Elm – Basic Architecture

Before you go headfirst into a building, it is good to understand the basic architecture of Elm. Most of the application framework follows one of the MV* pattern. Elm also follows the same design in a different way. Elm has three distinct parts in the application.

Model: As the name suggests, the state of the application. Your data model. The model defines and holds the current state of the application.

View: This holds the visual representation of the application, HTML, as an HTML template.

Update: These events trigger a change in model state, which triggers a change in view.

When you look at Elm application, you potentially will have a view, model, and updates all in a single Elm file. During deployment, Elm will compile this file and spit out HTML and Javascript.

With the above architecture, one would always need to have an entry point to the application, represented by ‘main.’ We will see more details on how they all fit together tomorrow.

Elm – Gradual Learning

I found this video of Evan Czaplicki’s. For anyone interested in learning Elm, this is a good one to listen to. It is very entertaining and educational at the same time. There is a lot of stuff in it, but the one thing that caught my eye was ‘Gradual Learning.’ Learning to do work in a functional language is very difficult for regular programmers. Functional programming is considered a theory, and it has a lot of constraints. The main one that sticks out quickly is immutability. For people coming from C# or Java, it is a no go. It is one of the main reasons there is not much adoption of functional programming. There are pockets of companies and people building the enterprise-grade application in functional programming. Still, the mainstream always found it challenging to adopt.

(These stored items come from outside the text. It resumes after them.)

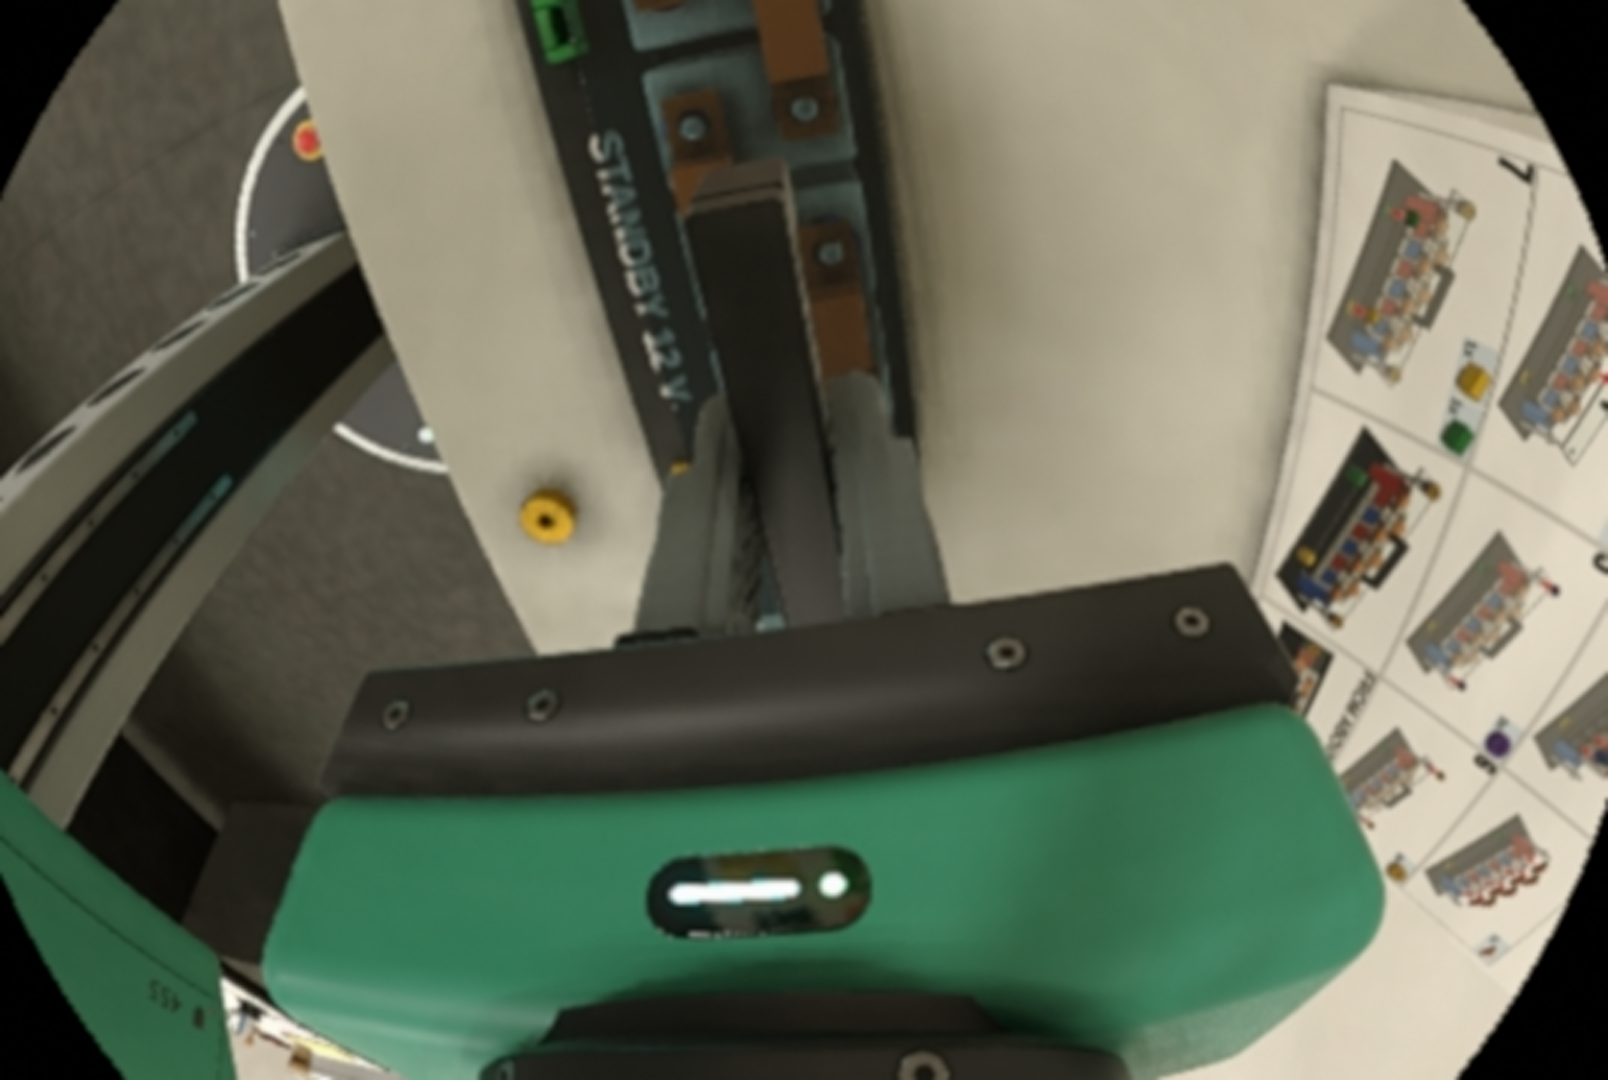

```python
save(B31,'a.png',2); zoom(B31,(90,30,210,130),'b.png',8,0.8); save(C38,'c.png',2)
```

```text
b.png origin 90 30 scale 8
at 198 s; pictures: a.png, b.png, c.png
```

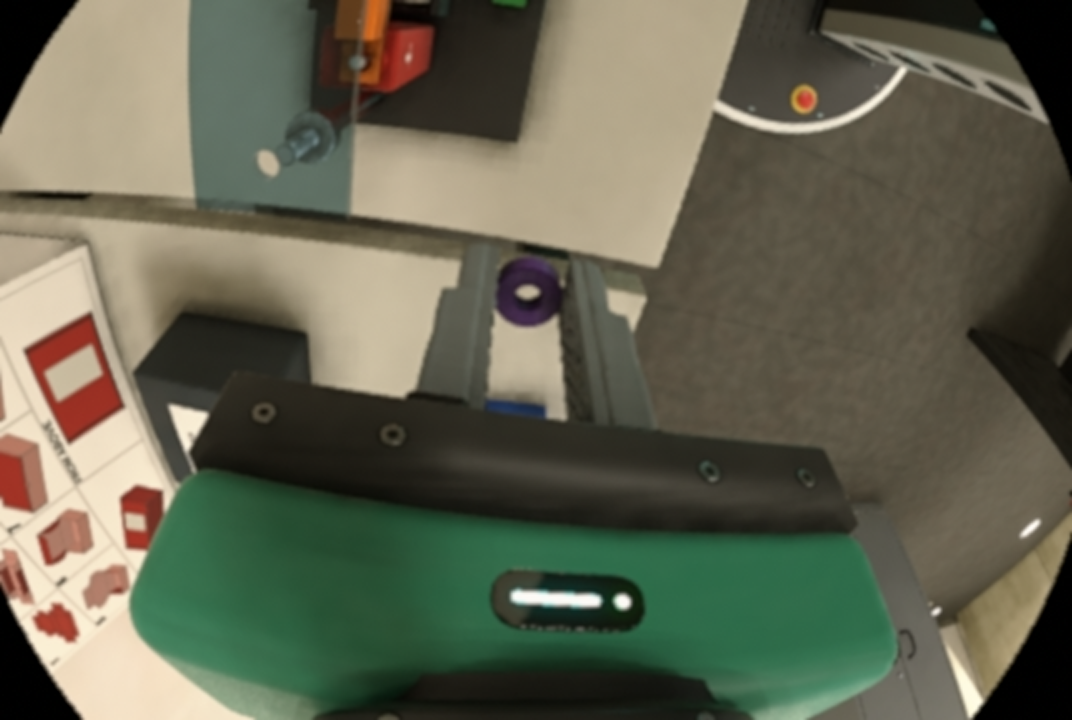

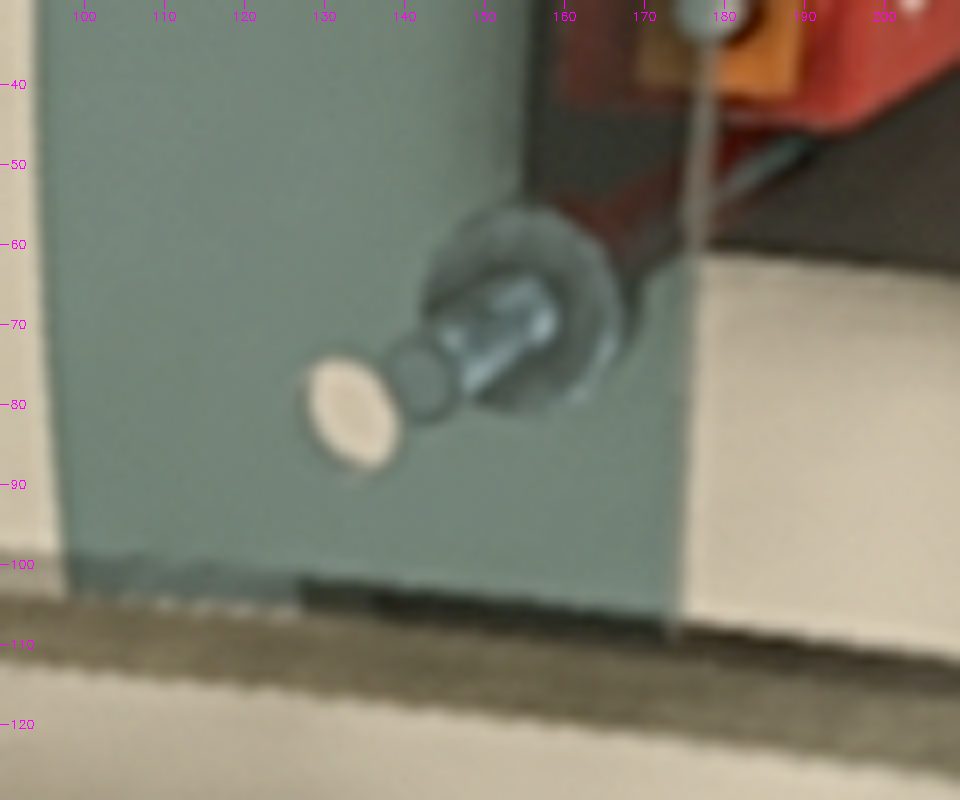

Coming back to the point which caught my attention, ‘Gradual Learning.’ If you can get developers going quicker and then build on it over time instead of two months, dedicated training will be a big win. For me, Elm provides that, and I have experienced it. It is straightforward to get started without knowing in and out of FP. You can build simple applications in a clean Elm way in five to ten minutes.

Elm provides many boilerplates code for you to get started; over the period, you can begin to peel the layers and learn under the covers. This provides the satisfaction of progression and learning. You will see that first hand as you go through the tutorials.